4.              a) La procédure est onéreuse ; en principe, la partie dont les conclusions sont rejetées supporte les frais de procédure (art. 69 al. 1 bis LAI et 49 al. 1 LPA-VD, applicable par renvoi des art. 91 et 99 LPA-VD). Cependant, lorsqu’une partie a été mise au bénéfice de l’assistance judiciaire, les frais judiciaires sont supportés par le canton (art. 122 al. 1 let. b CPC [code fédéral de procédure civile du 19 décembre 2008, RS 272], applicable par renvoi de l’art. 18 al. 5 LPA-VD). L’octroi de l’assistance judiciaire ne libère toutefois que provisoirement la partie qui en bénéficie du paiement des frais judiciaires ; celle-ci est en effet tenue à remboursement dès qu’elle est en mesure de le faire (art. 123 al. 1 CPC, applicable par renvoi de l’art. 18 al. 5 LPA-VD).

 

              En l’espèce, compte tenu de l’ampleur de la procédure, les frais de justice doivent être arrêtés à 400 fr. et devraient être mis à la charge du recourant, qui succombe (art. 69 al. 1 bis LAI ; art. 49 al. 1 LPA-VD).
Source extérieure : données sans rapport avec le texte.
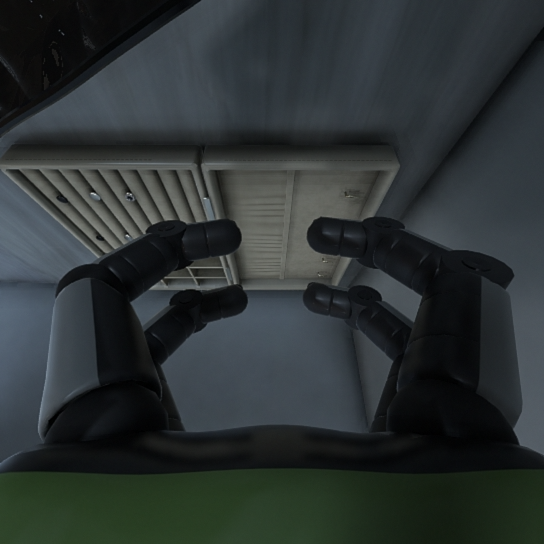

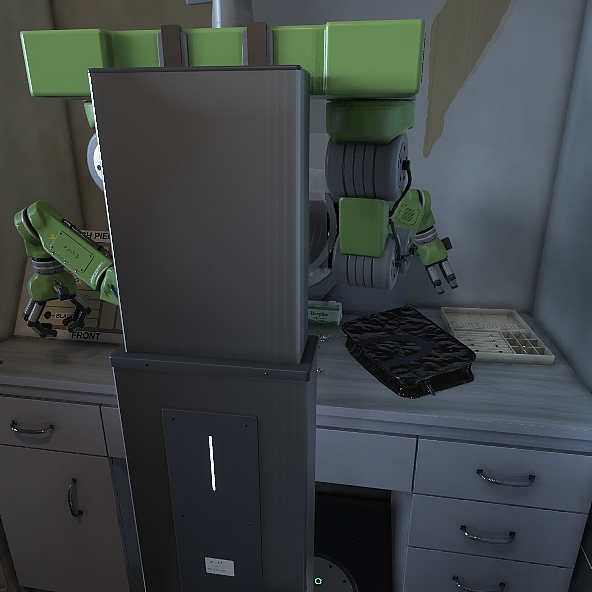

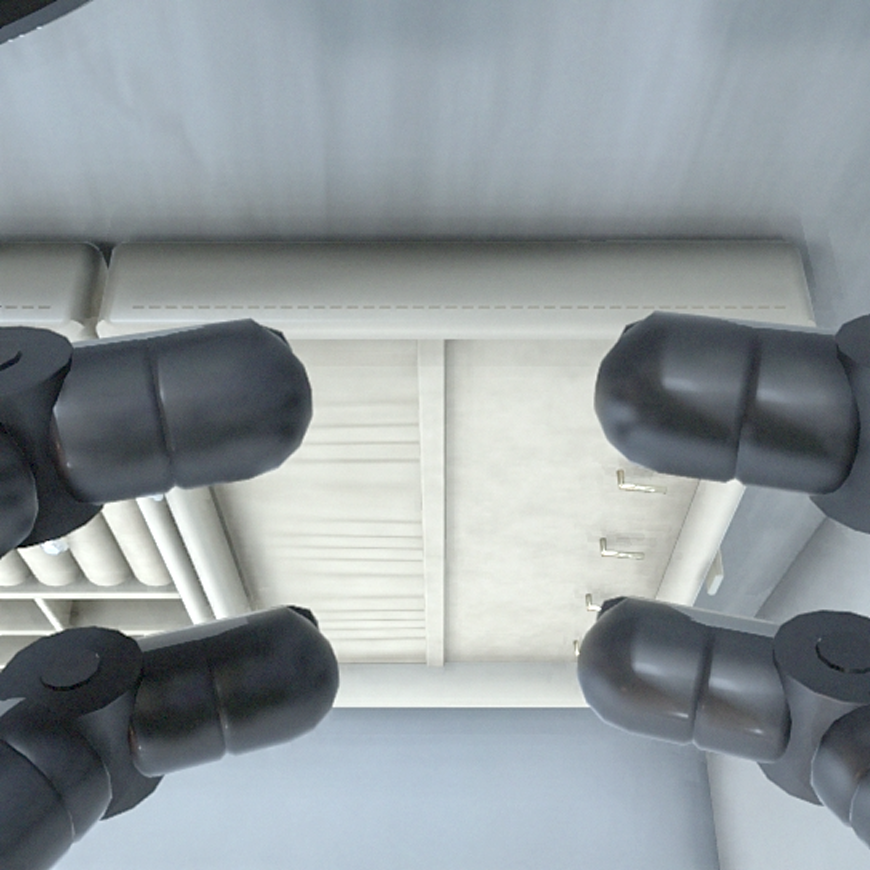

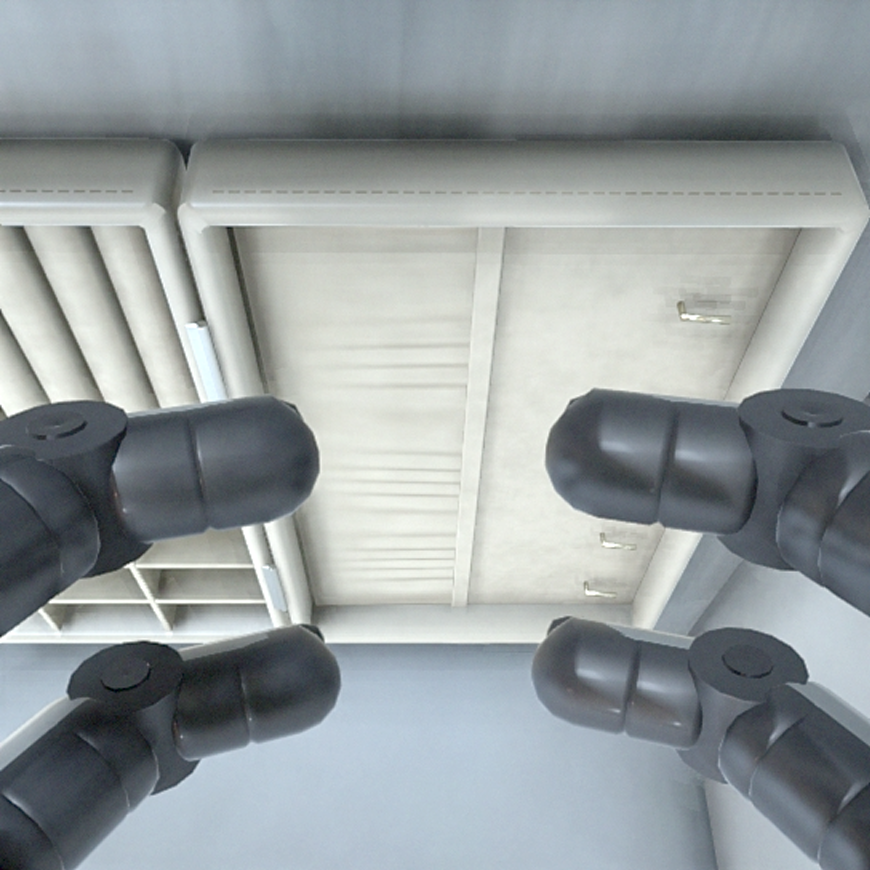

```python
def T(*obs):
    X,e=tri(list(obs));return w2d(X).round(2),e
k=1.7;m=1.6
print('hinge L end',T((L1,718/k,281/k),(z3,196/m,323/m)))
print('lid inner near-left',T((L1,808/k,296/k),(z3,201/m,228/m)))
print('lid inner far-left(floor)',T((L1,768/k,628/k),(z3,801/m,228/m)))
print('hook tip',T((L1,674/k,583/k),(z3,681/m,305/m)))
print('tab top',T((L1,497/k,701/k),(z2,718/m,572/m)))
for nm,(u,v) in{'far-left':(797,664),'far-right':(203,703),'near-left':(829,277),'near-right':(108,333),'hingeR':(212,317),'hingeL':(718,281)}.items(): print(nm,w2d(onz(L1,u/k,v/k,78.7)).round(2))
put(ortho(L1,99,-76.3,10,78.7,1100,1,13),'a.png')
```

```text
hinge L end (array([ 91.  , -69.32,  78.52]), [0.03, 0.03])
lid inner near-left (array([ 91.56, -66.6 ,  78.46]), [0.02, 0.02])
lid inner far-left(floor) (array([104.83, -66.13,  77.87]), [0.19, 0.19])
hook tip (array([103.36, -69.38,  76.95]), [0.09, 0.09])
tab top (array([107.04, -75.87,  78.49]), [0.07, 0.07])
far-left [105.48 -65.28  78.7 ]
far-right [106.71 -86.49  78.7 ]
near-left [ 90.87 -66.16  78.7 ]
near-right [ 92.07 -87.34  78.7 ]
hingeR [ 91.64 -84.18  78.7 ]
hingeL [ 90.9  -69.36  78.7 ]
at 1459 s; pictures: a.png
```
Toutefois, dès lors que le recourant est au bénéfice de l’assistance judiciaire, ces frais sont provisoirement laissés à la charge de l’Etat.

 

              b) Succombant, le recourant, représenté par son curateur, ne saurait prétendre une indemnité de dépens (art. 61 let. g LPGA et 55 LPA-VD).

Par ces motifs,

la Cour des assurances sociales

prononce :

 

              I.              Le recours déposé le 10 janvier 2014 par A.I.________ est rejeté.

 

              II.              La décision rendue le 2 décembre 2013 par l’Office de l’assurance-invalidité pour le canton de Vaud est confirmée.

 

              III.              Les frais judiciaires, arrêtés à 400 fr. (quatre cents francs), sont provisoirement laissés à la charge de l’Etat.

 

              IV.              Il n’est pas alloué de dépens.

 

              V.              Le bénéficiaire de l’assistance judiciaire est, dans la mesure de l’art. 123 CPC applicable par renvoi de l’art. 18 al. 5 LPA-VD, tenu au remboursement des frais judiciaires mis à la charge de l’Etat.

 

 

Le président :               Le greffier :

 

 

 

 

 

 

 

 

 

 

 

 

 

 

 

Du

 

              L'arrêt qui précède, dont la rédaction a été approuvée à huis clos, est notifié à :

 

‑              B.I.________ (pour A.I.________),

‑              Office de l'assurance-invalidité pour le canton de Vaud,

-              Office Fédéral des Assurances Sociales (OFAS),

 

par l'envoi de photocopies.

 

              Le présent arrêt peut faire l'objet d'un recours en matière de droit public devant le Tribunal fédéral au sens des art. 82 ss LTF (loi du 17 juin 2005 sur le Tribunal fédéral, RS 173.110), cas échéant d'un recours constitutionnel subsidiaire au sens des art. 113 ss LTF. Ces recours doivent être déposés devant le Tribunal fédéral (Schweizerhofquai 6, 6004 Lucerne) dans les trente jours qui suivent la présente notification (art. 100 al. 1 LTF).